Das keramische Rohmaterial der Kacheln wurde meist direkt auf den Skulpturen in Form gebracht, phantasiereich bemalt, wieder abgenommen, glasiert und gebrannt. Da die tönernen Kacheln beim Brennen etwas schrumpfen, entstanden Zwischenräume, die mit von Hand geschnittenem farbigen Glas oder Spiegeln ausgefüllt wurden. Das Ergebnis ist ein abwechslungsreiches, rhythmisches Spiel von größeren Farbflächen, voneinander abgegrenzt durch andersfarbige Linien. Die Mosaike aus Spiegeln und aus dem farbintensiven Muranoglas wurden zugeschnitten und auf die Oberfläche geklebt. Im Innenraum wirkt das Spiegelglas besonders fantastisch. Dort reflektiert es alles bis in die Unendlichkeit.

Niki de Saint Phalle fertigte Modelle der Skulpturen, die dann vor Ort umgesetzt wurden. Ihr zweiter Ehemann Jean Tinguely, der Schweizer Künstler, der aus Schrott kinetische Objekte baute, arbeitete dabei mit Augenmaß – eine große künstlerische Leistung. Mit Helfern schweißte er die Unterkonstruktion aus Stahl zusammen, bevor sie mit Maschendraht überzogen wurde. Der Draht wurde mit Spritzbeton bedeckt, der dann farbig belegt wurde.

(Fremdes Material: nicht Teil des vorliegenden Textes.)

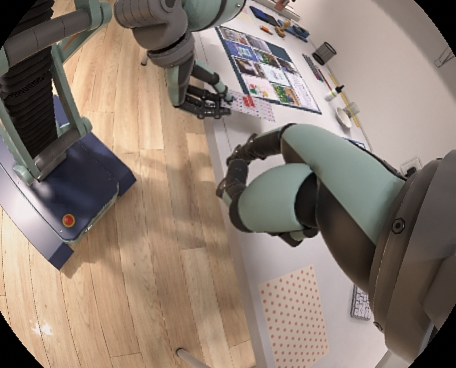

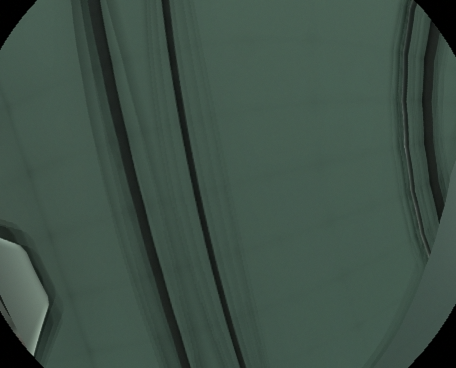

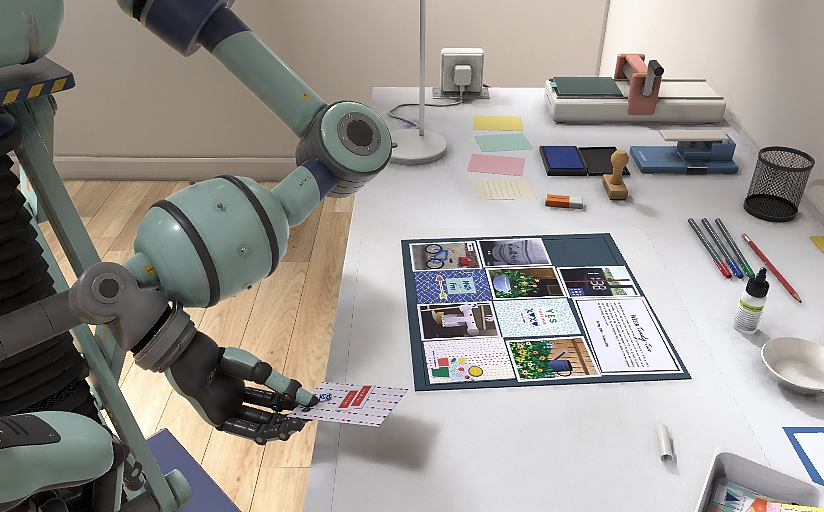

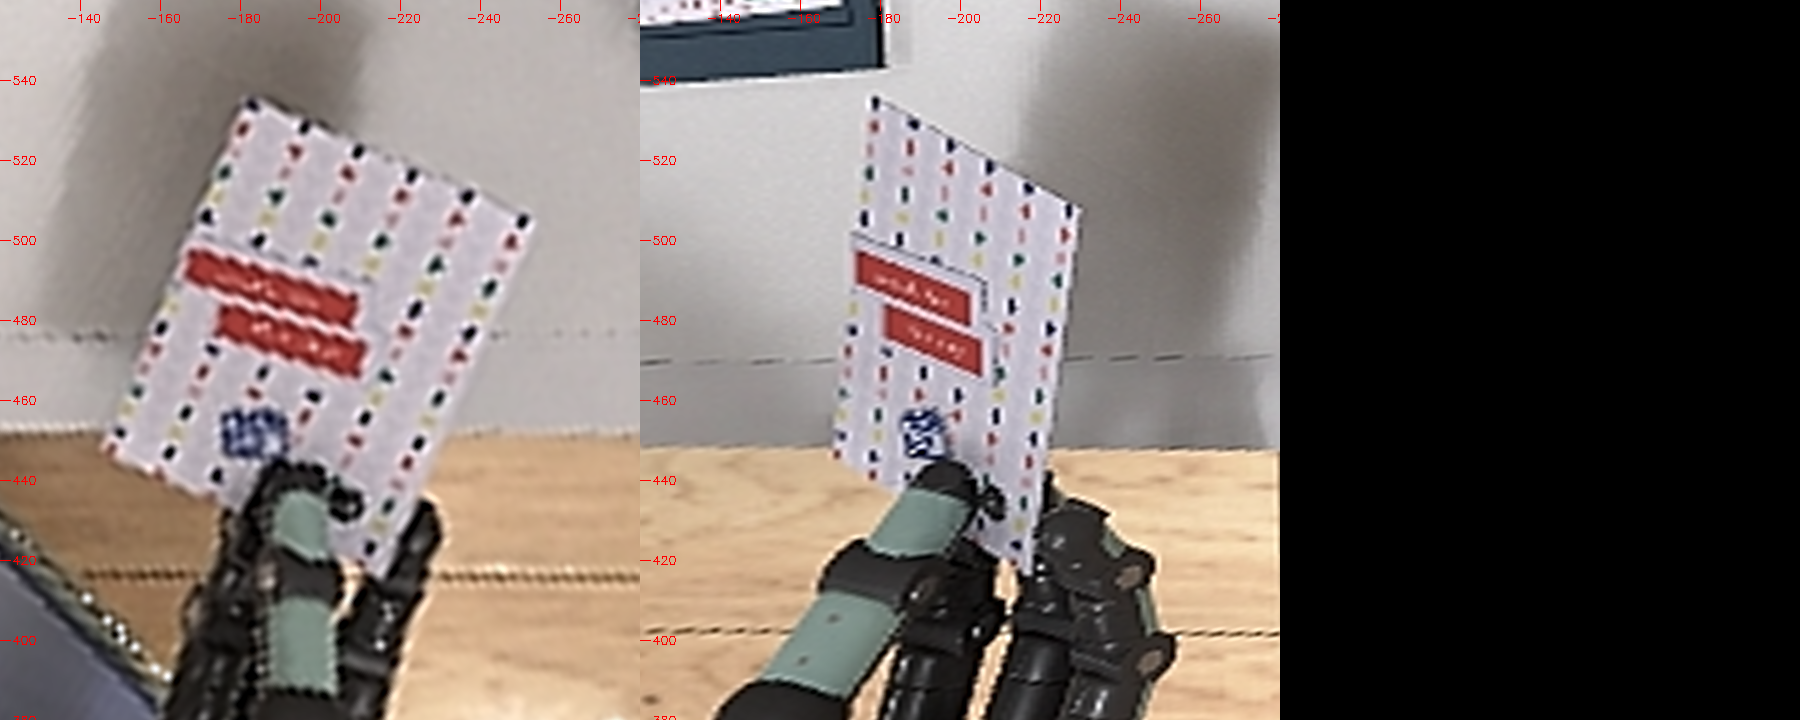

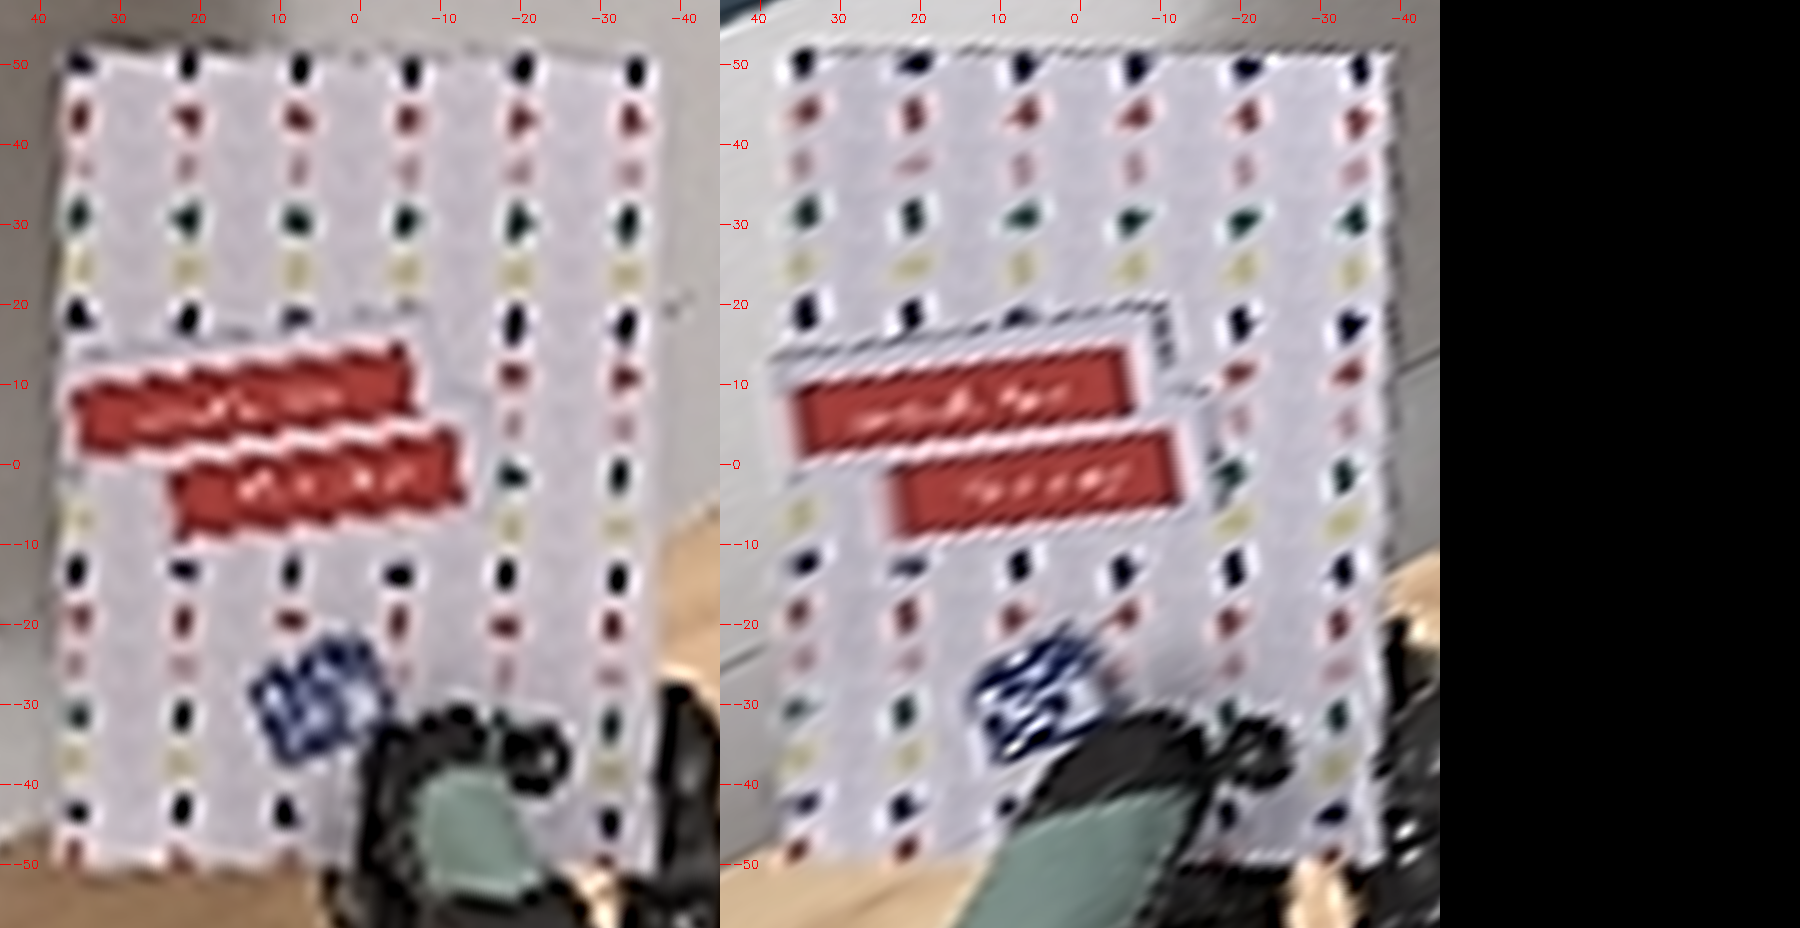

Die Skulpturen thematisieren die wichtigsten Tarot-Karten: den „Magier“, die „Hohepristerin“, den „Turm“, den „Teufel“ bis hin zur „Liebe“. Der zentrale Platz des Parks liegt vor der „Hohepristerin“, aus deren Mund Wasser in Kaskaden über blaue Stufen fließt und sich in einem großen Becken sammelt. Dort steht eine kinetische Stahlskulptur von Tinguely, die Wasser in die Luft sprüht. Manchmal malen die Sonnenstrahlen einen kleinen Regenbogen über die Wasserfläche. Auf der „Hohepristerin“ thront der „Magier“, ein silbern verspiegelter Kopf, gekrönt von einer großen Hand. Sie ist auf das wenige Kilometer entfernte Kohlekraftwerk gerichtet, das ursprünglich als Atomkraftwerk geplant gewesen war. Niki de Saint Phalle hatte die Proteste mit ihrer Figur unterstützt.

In der in Sphinx-Gestalt ausgeführten Figur der „Herrscherin” lebte die Künstlerin selbst Jahre lang, wenn sie auf der Baustelle war. Ihr Inneres ist eine Höhle, ganz mit Spiegeln ausgekleidet: der große Wohnraum, ebenso wie die Küche, das Schlafzimmer und selbst das Badezimmer. Die Dusche dort hat die Form einer Schlange und glitzert blau. Sogar der Esstisch ist von Mosaiken bedeckt. Von der Dachterrasse geht der Blick über die toskanische Landschaft bis zum Mittelmeer. Die organisch durchlöcherten Wände der Terrasse sind von einem metallisch-blauem Mosaik überzogen, in dem Sterne und Planeten aufblitzen.

Der Tarotgarten ist „ein kleines Stück vom Paradies. Ein Treffpunkt zwischen Mensch und Natur“, sagt die Künstlerin. 1979 begann sie mit dem Bau. Es sollte ein langes Projekt werden, bei dem viele mithalfen. Erst 1998, vier Jahre vor ihrem Tod wurde der Skulpturengarten für die Öffentlichkeit freigegeben. Durch eine große, kreisrunde Öffnung in einer Mauer aus Tuffstein betritt man ihn. Der Schweizer Architekt Mario Botta entwarf dieses Eingangsgebäude, das e die Symbolik des Park auf architektonische Weise aufgreift.

Bilder und Informationen zum Garten

2 Antworten to “„Garten des Tarot“ von Niki de Saint Phalle”

  1. Achim Pilz sagt:

    Ihr fleißigen Postmaschinen – sag doch mal eineR was zu Nikis Zyklopen!

    farbenfrohe Grüße
    Achim Pilz

  2. Bausatz sagt:

    schön und komisch ist das schon! Da lesen hunderte diesen Artikel und keiner schreibt seine Erfahrungen auf. Dabei ist der Magier nicht so bedeutend für das Projekt, als vielmehr, dass Niki de Saint Phalle letztenendes durch die Schadstoffe in ihren Arbeitsmaterialien so früh und qualvoll starb.